This is the second of two manual turbo boost controls covered by AutoSpeed. The first is suitable for cars that use ECU-controlled boost. That control system gives very good throttle control, with boost rising with factory-style gentleness. But if you want boost to come on as hard as possible, or your car doesn't use ECU-controlled boost, this boost control is the one for you.
Over more than seven years and five different turbo cars the control has performed faultlessly. It's cheap, easy to install and costs less than A$75.
Factory Boost Control
Cars without ECU-controlled boost use a very simple system. A hose from close to the turbo compressor's outlet feeds boost to a wastegate diaphragm. The diaphragm is connected by a rod to the wastegate, a valve that when open allows exhaust gas to bypass the turbine. On the other side of the diaphragm is a factory-set spring. Boost pressure travels down the short connecting hose, deflecting the diaphragm against the spring. If the factory wastegate canister is set up for 7 psi boost (which is typical of many Japanese cars), the diaphragm will be deflected so that the wastegate valve will bypass enough exhaust gas to hold boost at close to 7 psi. On the turbo shown here you can clearly see the hose connecting the turbo compressor outlet to the wastegate actuator.
The easiest way of getting maximum boost is to simply pull off this wastegate hose! That way, all the exhaust gas from the engine will pass through the turbine - none will be wasted. You can't get any more boost out of the turbo than that - but the peak boost pressure will almost certainly be too high. Too much boost results in detonation and broken pistons.... not what's wanted.
But if you remove just a little pressure from this hose, the wastegate won't open as far, more exhaust gas will pass through the turbine - and boost will be a bit higher.
Any device that reduces pressure in the wastegate hose by letting air escape from it is called a bleed. However, it is very important to note that not all wastegate bleed systems work in the same way! This point is often overlooked.
This diagram shows a typical wastegate bleed. A T-piece is inserted in the wastegate hose and air is bled out. One of the problems with taking this approach is that often a lot of air needs to be bled from the line before the wastegate actually sees a lower pressure. That's because there is an awful lot of air available from the turbo - bleeding off just a bit often makes little difference to the pressure seen by the wastegate actuator.

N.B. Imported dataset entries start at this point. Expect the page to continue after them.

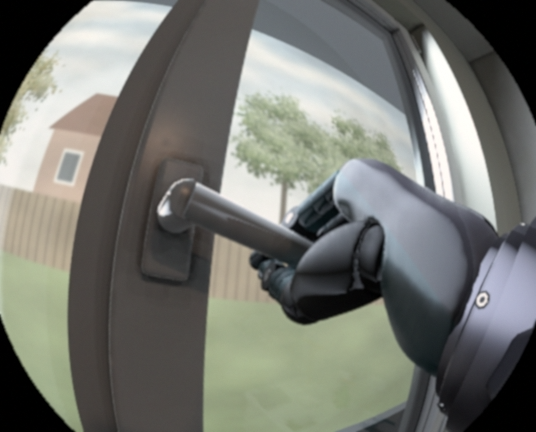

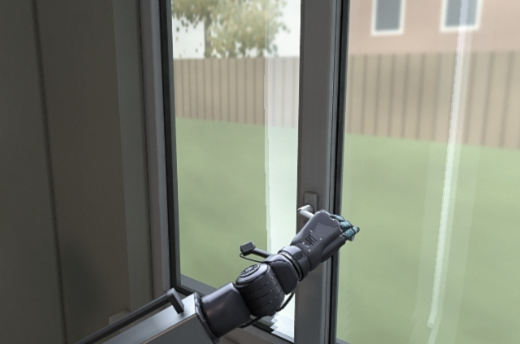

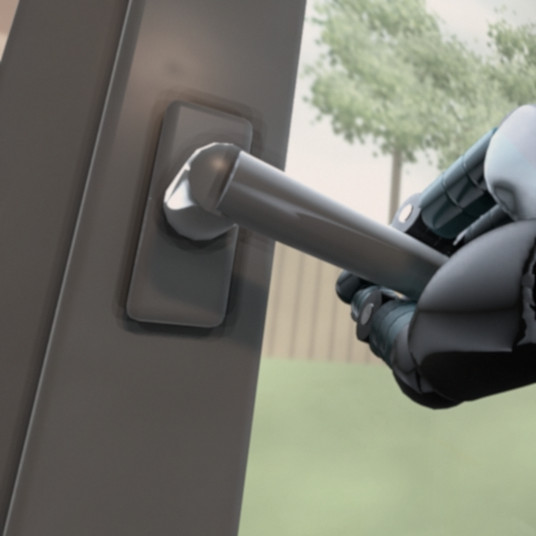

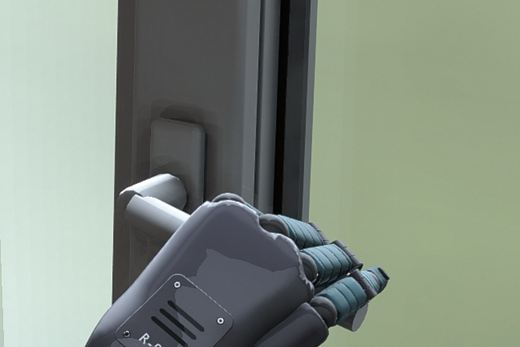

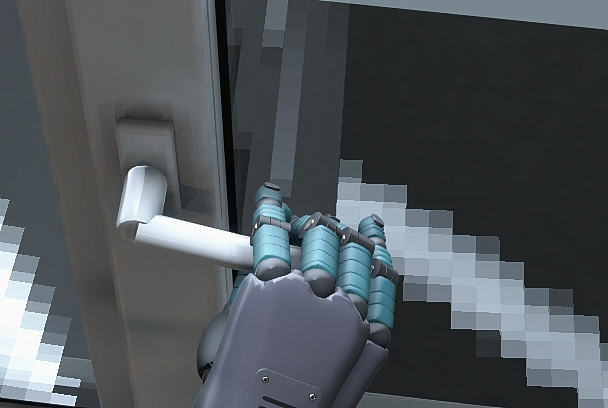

The way to overcome this problem is to insert a restriction before the bleed, as has been done here. This way, the bleed needs to flow only a small amount of air to make a large difference to the pressure seen by the wastegate diaphragm. Introducing the restriction is fundamental to the way in which this system works. The insertion of the restrictor also adds a measure of wastegate delay - the wastegate doesn't start to open until all the hosing the other side of the restriction is filled with pressurised air.
That's the theory - what about the practice? You'll need two valves, one or two T-pieces, some quarter inch hose and some hose clamps. The main in-cabin (or under-bonnet) control valve is a quarter inch needle valve, which is the valve on the left in the picture. A needle valve is a multi-turn (often 5 or 8 turns) brass valve that gives fine control over flow. It's like a well-made tap. For the restriction, it's best to use a quarter inch ball valve (on right). A ball valve also allows adjustment of the flow through it, but it's a valve that either shuts off the flow or fully opens it with just a 90 degree turn. Both of those valves are available from companies than specialise in pneumatics and hydraulics - check your phone book. While you are at the valve supplier, pick up a quarter inch T-piece and some hose clamps. The only other part needed is a couple of metres of quarter inch fuel hose - you can easily work out exactly how much you need before you go to buy it.
The system is organised as shown in the diagram. The location of the ball valve restriction, T-piece and needle valve are important - don't get their positions within the system confused. The ball valve (the restriction) is normally placed under the bonnet close to the turbo. The needle valve (the adjuster) can also be under the bonnet or if you wish, you can mount it inside the cabin.
The Guinea Pig
We fitted this boost control to a Nissan EXA. Before the system could be installed, the EXA's safety pressure relief valve on the plenum chamber was removed and a normal hardware store water pipe plug screwed in to replace it. The ball valve restriction was then mounted on the inner guard close to the turbo and the needle valve was placed at a convenient location on the dash.
A comparison of the new and old boost curves is shown here. Note that the new boost curve falls in level as revs climb. This characteristic of the boost control system causes concern to some, but it has a major benefit. The control system has a built-in "over-boost" capability that allows the engine to pull a higher peak boost pressure for a short time. Most cars can tolerate a peak boost level higher in the mid-range than can be sustained at high revs. If desired, adjustment of the two valves can be used to dial out much of this drop-off, which also varies from car to car.
If you want an even higher initial peak boost value, simply T into the wastegate line a small sealed volume, such as a small aerosol can or the pictured camping water container. This will allow boost to flare a bit, as the can needs to fill with pressurised air before the wastegate starts to move. This can be a surprisingly effective modification - on one Charade Turbo, fitting just the over-boost can was enough to give wheelspin on every full throttle first-second gear change!